W Helsinkach i okolicach leży około pół metra śniegu. We wtorek służby nie nadążały z odśnieżaniem dróg i chodników, w trasy nie wyjechało wiele autobusów i tramwajów. Niektórzy mieszkańcy zdecydowali się poruszać po ulicach stolicy Finlandii na nartach. Policja przypomina, że używanie nart na jezdniach nie jest dozwolone i grozi za to wykroczenie mandatami.

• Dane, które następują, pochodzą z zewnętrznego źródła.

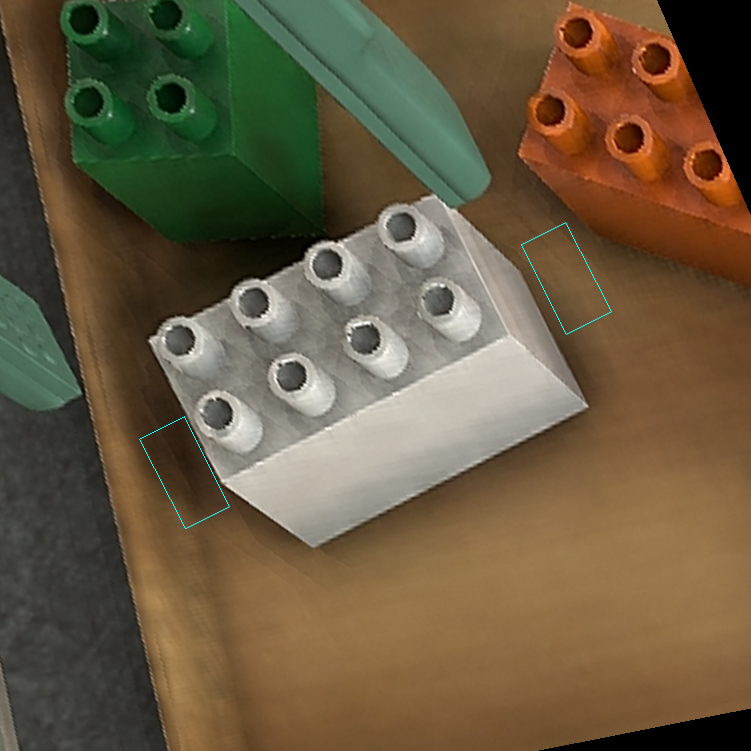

Śniegu na południu Finlandii, w tym w stolicy, jest więcej niż na północy, w Laponii. W wielu miejscach grubość pokrywy śnieżniej jest większa niż pół metra, ale trudno mierzalna - podkreślają służby miejskie. Zaspy i nasypy śnieżne sięgają nawet półtora metra. Przy niektórych ulicach nie widać już spod śniegu pozostawionych tam samochodów. To druga, według oficjalnych pomiarów, po 2010 roku, tak śnieżna grudniowa zima w fińskiej stolicy.
"Śnieżne piekło", "zimowa zagłada" - tak prasa opisywała wtorkowy chaos komunikacyjny w Helsinkach. Służby zachęcały mieszkańców do pozostania w domu i wykonywania pracy zdalnie.

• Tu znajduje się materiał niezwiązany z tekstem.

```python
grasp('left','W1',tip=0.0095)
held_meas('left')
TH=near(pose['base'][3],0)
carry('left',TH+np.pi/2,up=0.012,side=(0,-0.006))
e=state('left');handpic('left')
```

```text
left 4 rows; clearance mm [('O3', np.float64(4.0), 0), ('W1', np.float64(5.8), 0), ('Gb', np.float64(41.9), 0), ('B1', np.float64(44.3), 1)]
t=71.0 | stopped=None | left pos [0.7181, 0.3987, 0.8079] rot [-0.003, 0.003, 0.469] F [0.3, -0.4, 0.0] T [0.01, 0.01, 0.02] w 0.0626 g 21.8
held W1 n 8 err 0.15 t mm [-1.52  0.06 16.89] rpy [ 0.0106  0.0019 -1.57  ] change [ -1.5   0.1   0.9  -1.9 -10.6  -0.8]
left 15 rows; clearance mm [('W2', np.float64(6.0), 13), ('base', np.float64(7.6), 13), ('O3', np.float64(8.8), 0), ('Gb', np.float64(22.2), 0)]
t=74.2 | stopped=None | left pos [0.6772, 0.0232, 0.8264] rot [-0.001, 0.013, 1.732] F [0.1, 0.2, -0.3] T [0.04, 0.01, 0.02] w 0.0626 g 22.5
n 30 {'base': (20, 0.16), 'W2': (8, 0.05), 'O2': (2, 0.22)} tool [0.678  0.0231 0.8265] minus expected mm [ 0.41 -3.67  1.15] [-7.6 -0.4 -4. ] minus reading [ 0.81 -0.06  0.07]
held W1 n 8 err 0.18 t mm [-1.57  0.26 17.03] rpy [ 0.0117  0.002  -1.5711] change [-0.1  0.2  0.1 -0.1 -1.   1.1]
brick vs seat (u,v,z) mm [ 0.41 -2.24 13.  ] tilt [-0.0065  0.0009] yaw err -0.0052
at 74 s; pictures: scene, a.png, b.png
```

Kara za bieganie na nartach po ulicy
Służby nie nadążały z odśnieżaniem dróg i chodników, a w trasy nie wyruszyło wiele autobusów i tramwajów. W wielu dzielnicach biegówki były najszybszym środkiem transportu. Niektórzy w ten sposób pokonywali drogę do pracy. Policja ostrzega, że za poruszanie się na nartach po jezdniach grozi mandat.

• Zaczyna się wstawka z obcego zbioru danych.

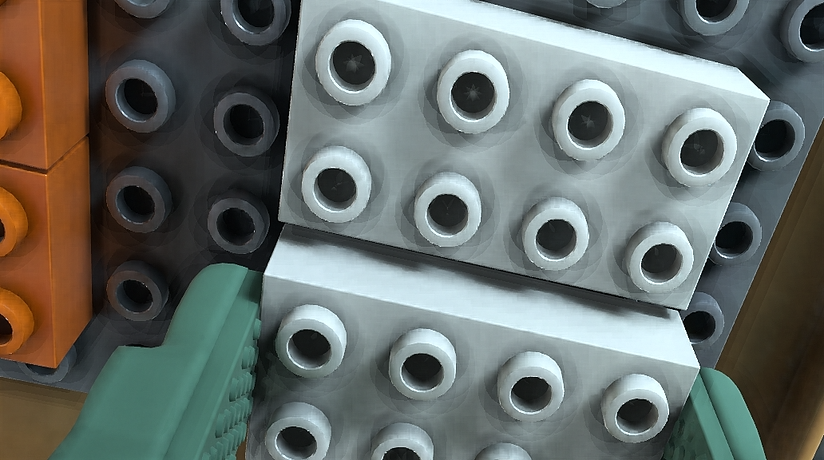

"Może trochę przynudzam, ale biegać na nartach po jezdni nie można, to wykroczenie drogowe i policja może za to nałożyć karę 20 euro" - napisał na Twitterze nadkomisarz Dennis Pasterstein. Szef departamentu nadzoru ruchu helsińskiej policji skomentował w ten sposób relacje prasowe ukazujące mieszkańców biegnących nawet szybkim stylem łyżwowym po głównych ulicach i skrzyżowaniach w centrum stolicy.
Dla Finów bieganie na nartach jest sportem narodowym. "Prawo nie ma poczucia humoru" - podkreślił funkcjonariusz. Dodał, że na nartach można jeździć po chodnikach, na deptakach i na rynkach.